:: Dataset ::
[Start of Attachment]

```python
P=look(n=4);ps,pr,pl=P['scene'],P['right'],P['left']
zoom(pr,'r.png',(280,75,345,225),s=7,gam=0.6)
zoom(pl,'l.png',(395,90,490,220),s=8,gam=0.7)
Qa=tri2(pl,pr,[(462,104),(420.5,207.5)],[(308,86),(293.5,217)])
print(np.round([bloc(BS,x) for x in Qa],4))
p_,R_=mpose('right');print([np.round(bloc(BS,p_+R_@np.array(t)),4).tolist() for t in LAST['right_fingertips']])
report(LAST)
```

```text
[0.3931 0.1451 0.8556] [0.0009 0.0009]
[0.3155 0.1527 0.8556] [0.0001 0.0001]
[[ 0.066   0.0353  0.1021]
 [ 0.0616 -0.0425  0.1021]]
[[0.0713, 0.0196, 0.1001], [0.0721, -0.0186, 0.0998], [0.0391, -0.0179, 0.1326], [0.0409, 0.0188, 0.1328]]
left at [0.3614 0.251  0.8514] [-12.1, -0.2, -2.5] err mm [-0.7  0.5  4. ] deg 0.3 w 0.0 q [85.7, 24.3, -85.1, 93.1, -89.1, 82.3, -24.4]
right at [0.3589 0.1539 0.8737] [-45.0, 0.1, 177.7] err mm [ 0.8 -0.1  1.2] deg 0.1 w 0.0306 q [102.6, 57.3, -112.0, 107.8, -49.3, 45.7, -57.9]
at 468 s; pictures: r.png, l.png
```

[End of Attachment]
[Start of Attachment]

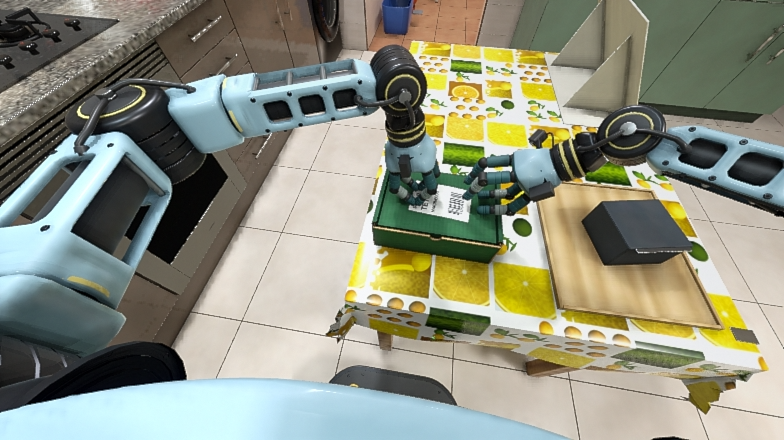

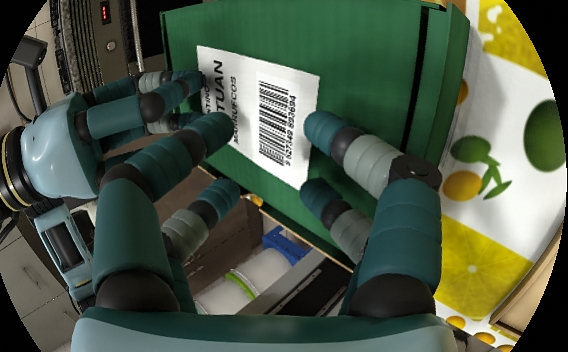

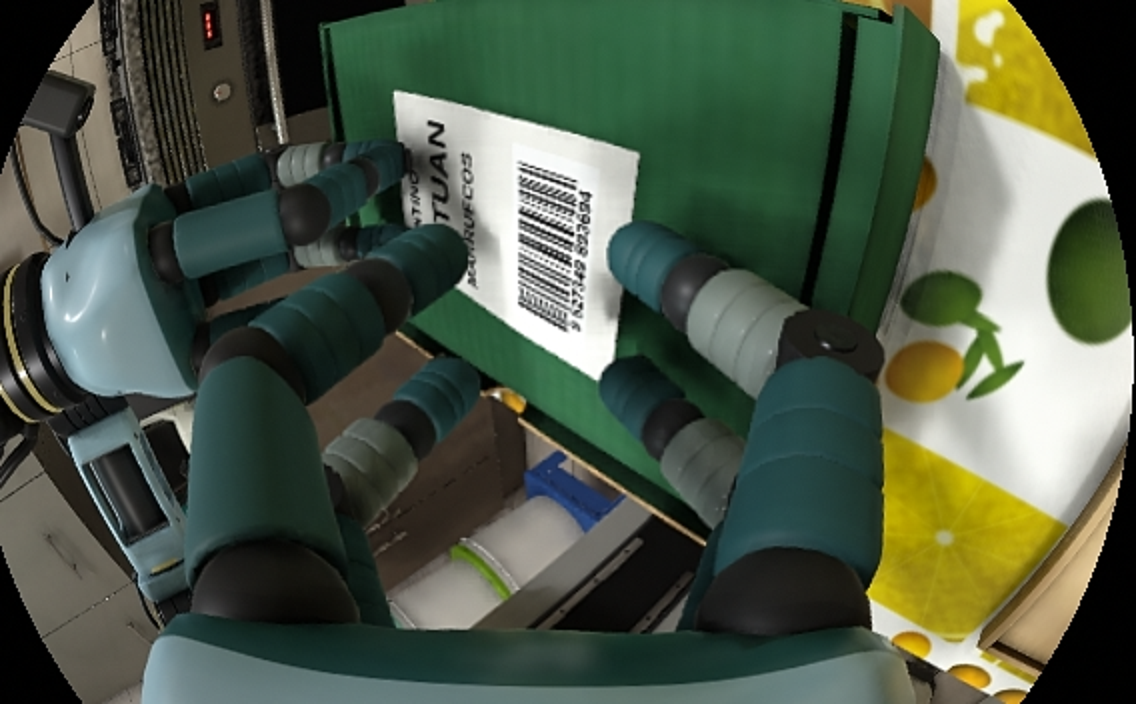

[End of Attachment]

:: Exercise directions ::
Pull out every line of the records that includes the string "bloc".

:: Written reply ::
print(np.round([bloc(BS,x) for x in Qa],4))
p_,R_=mpose('right');print([np.round(bloc(BS,p_+R_@np.array(t)),4).tolist() for t in LAST['right_fingertips']])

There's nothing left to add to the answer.